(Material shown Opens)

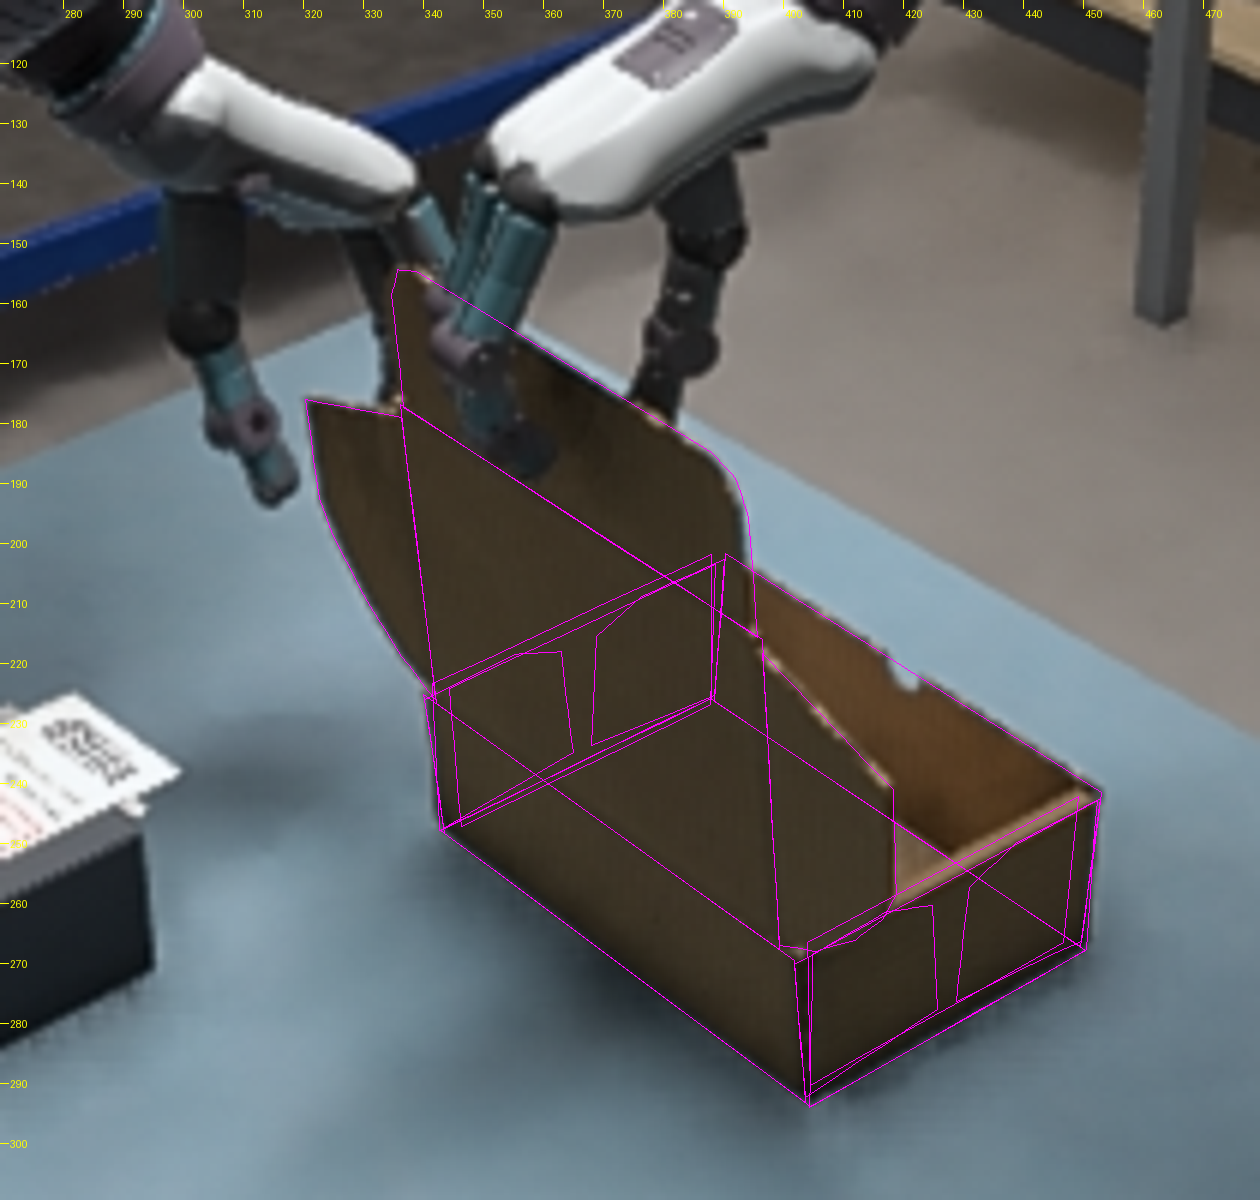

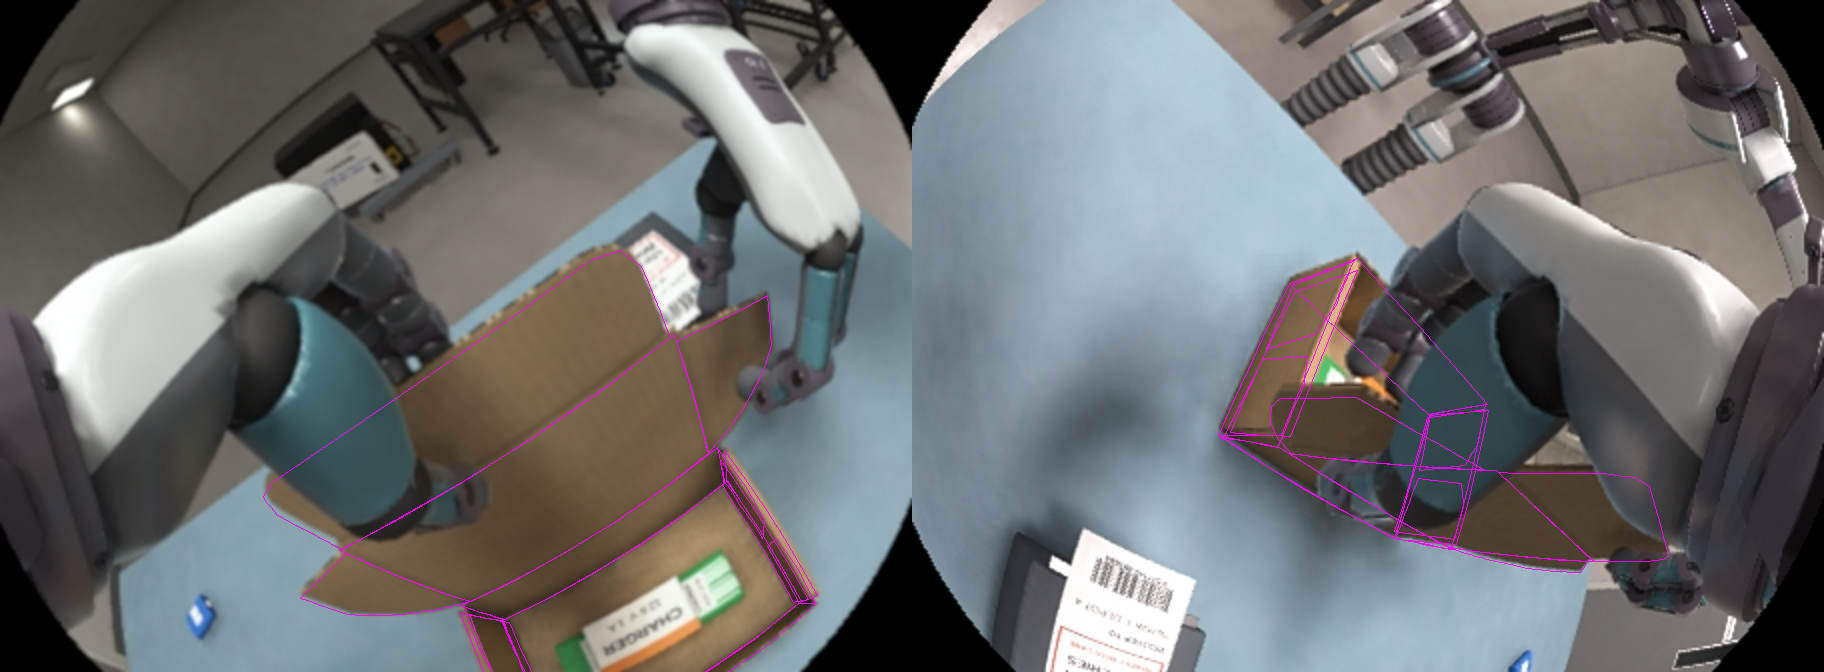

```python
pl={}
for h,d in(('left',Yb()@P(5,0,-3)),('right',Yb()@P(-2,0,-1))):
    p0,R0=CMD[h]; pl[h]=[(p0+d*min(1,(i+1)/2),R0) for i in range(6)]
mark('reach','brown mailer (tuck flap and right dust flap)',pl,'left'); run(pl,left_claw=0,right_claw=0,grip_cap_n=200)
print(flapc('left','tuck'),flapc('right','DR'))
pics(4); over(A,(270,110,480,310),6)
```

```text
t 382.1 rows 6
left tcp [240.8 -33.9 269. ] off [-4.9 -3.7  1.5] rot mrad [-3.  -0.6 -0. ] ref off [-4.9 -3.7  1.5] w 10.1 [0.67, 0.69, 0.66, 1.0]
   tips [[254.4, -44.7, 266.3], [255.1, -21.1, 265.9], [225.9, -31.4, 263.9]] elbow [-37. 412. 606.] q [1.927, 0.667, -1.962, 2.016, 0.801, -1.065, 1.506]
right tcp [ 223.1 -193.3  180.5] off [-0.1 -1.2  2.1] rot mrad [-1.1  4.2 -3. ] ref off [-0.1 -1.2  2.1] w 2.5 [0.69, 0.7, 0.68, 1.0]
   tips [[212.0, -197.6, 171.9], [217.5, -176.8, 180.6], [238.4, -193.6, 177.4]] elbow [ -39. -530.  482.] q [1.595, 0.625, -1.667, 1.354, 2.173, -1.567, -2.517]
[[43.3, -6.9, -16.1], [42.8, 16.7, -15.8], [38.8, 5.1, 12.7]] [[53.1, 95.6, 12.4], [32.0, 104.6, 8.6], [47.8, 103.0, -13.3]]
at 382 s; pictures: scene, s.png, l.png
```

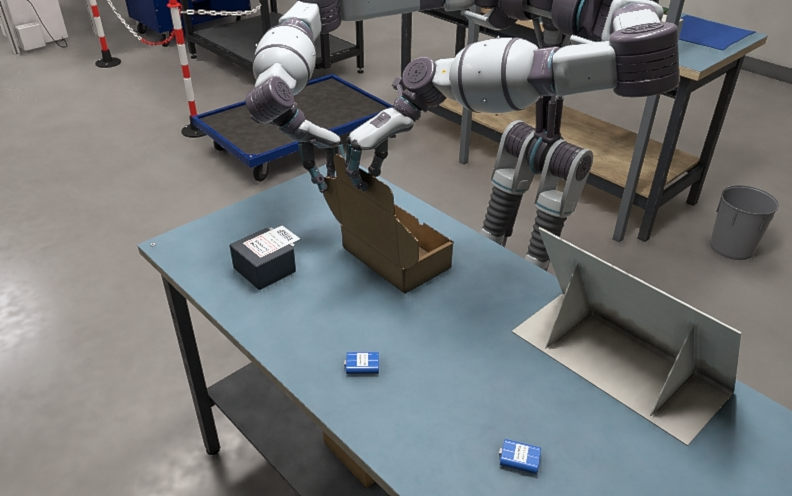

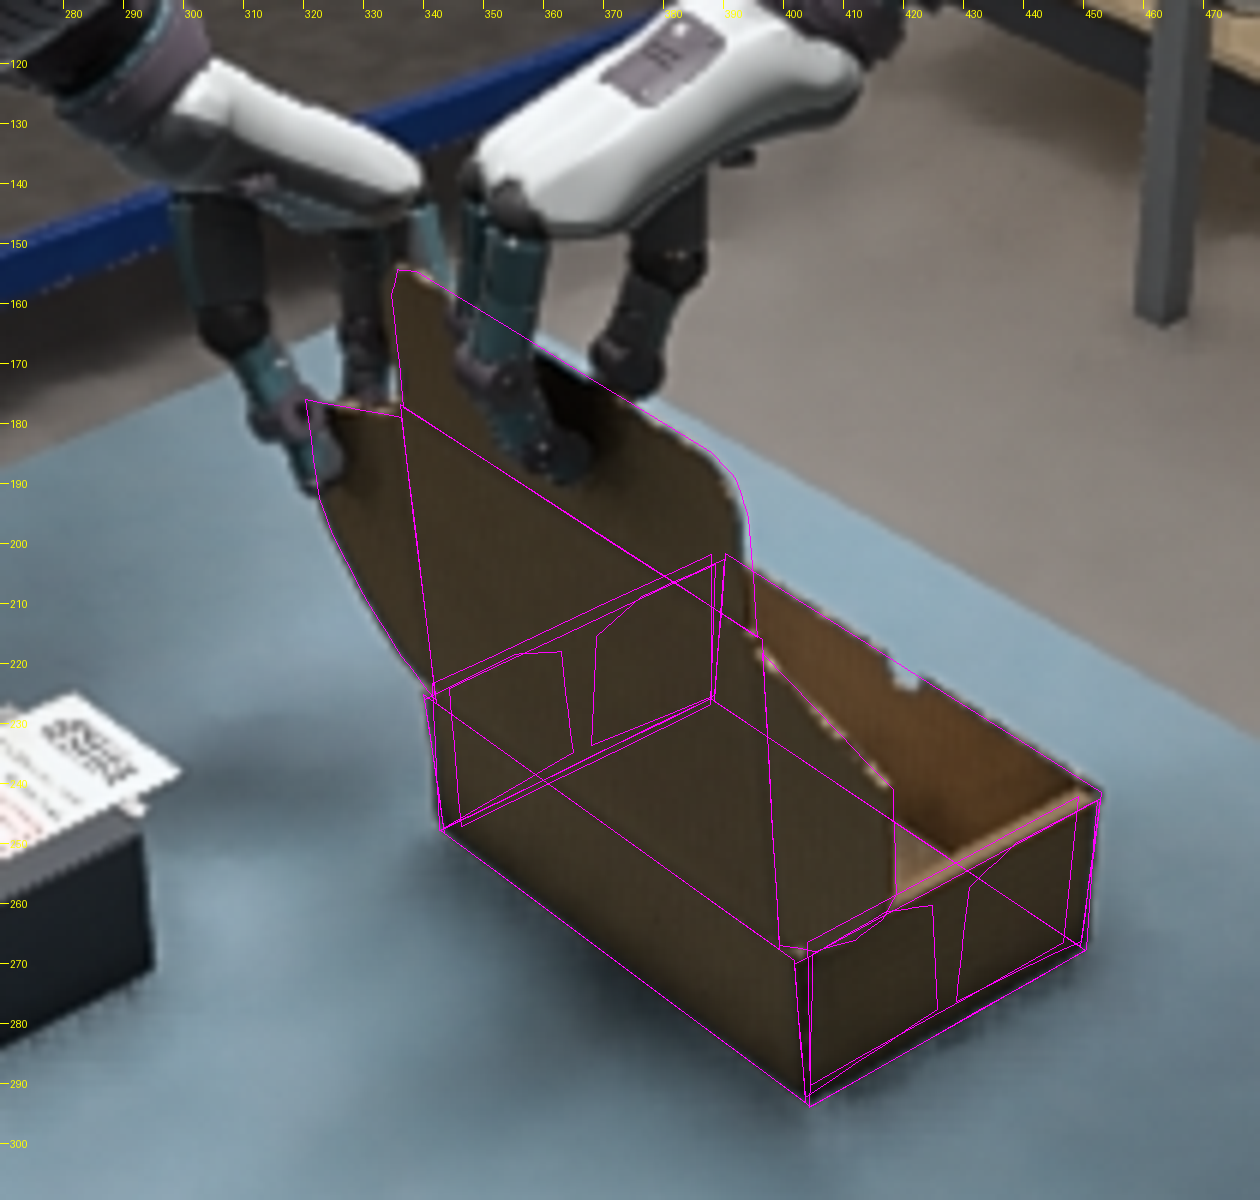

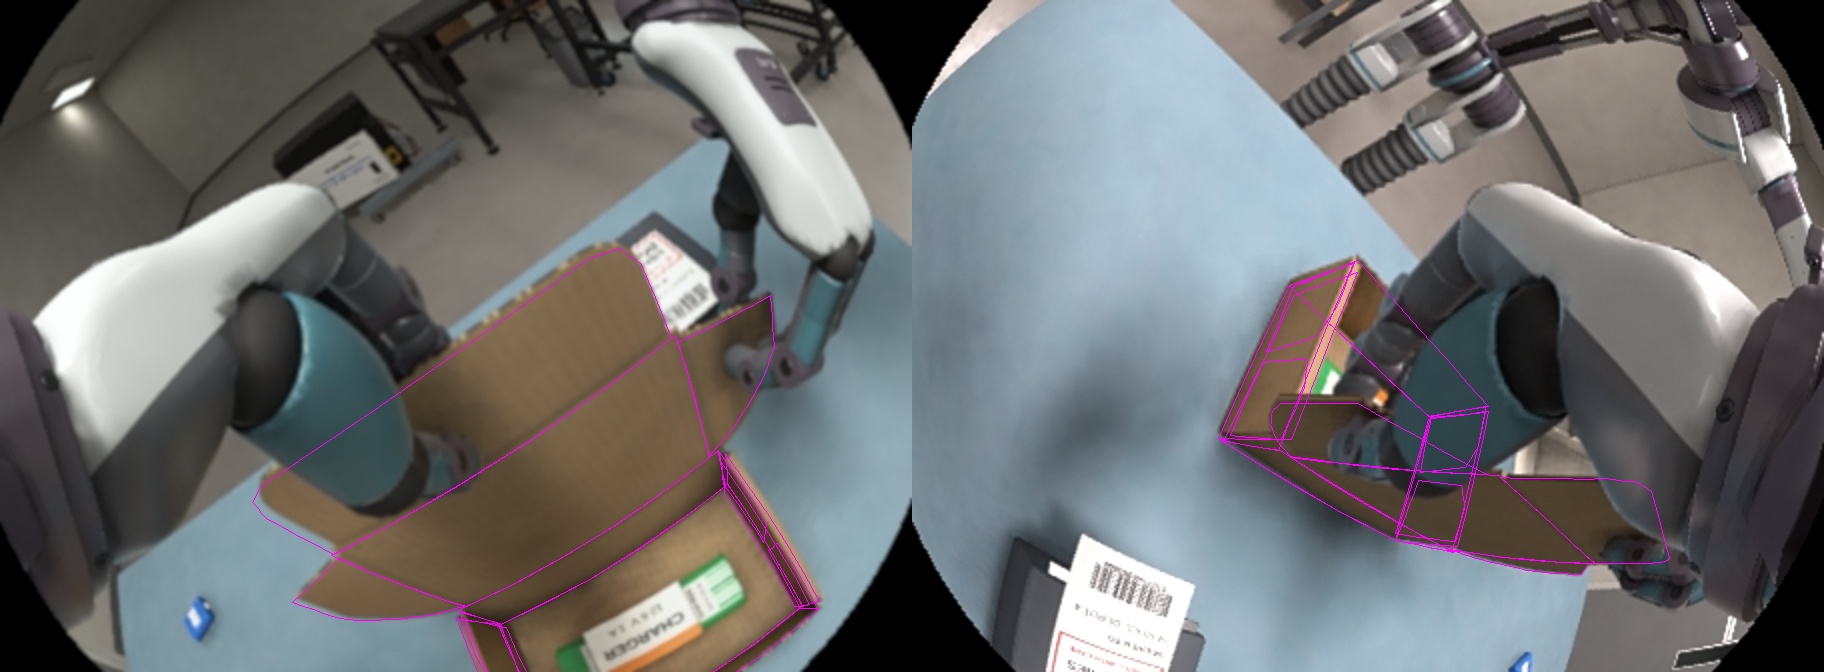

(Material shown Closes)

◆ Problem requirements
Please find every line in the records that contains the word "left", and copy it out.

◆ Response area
for h,d in(('left',Yb()@P(5,0,-3)),('right',Yb()@P(-2,0,-1))):
mark('reach','brown mailer (tuck flap and right dust flap)',pl,'left'); run(pl,left_claw=0,right_claw=0,grip_cap_n=200)
print(flapc('left','tuck'),flapc('right','DR'))
left tcp [240.8 -33.9 269. ] off [-4.9 -3.7  1.5] rot mrad [-3.  -0.6 -0. ] ref off [-4.9 -3.7  1.5] w 10.1 [0.67, 0.69, 0.66, 1.0]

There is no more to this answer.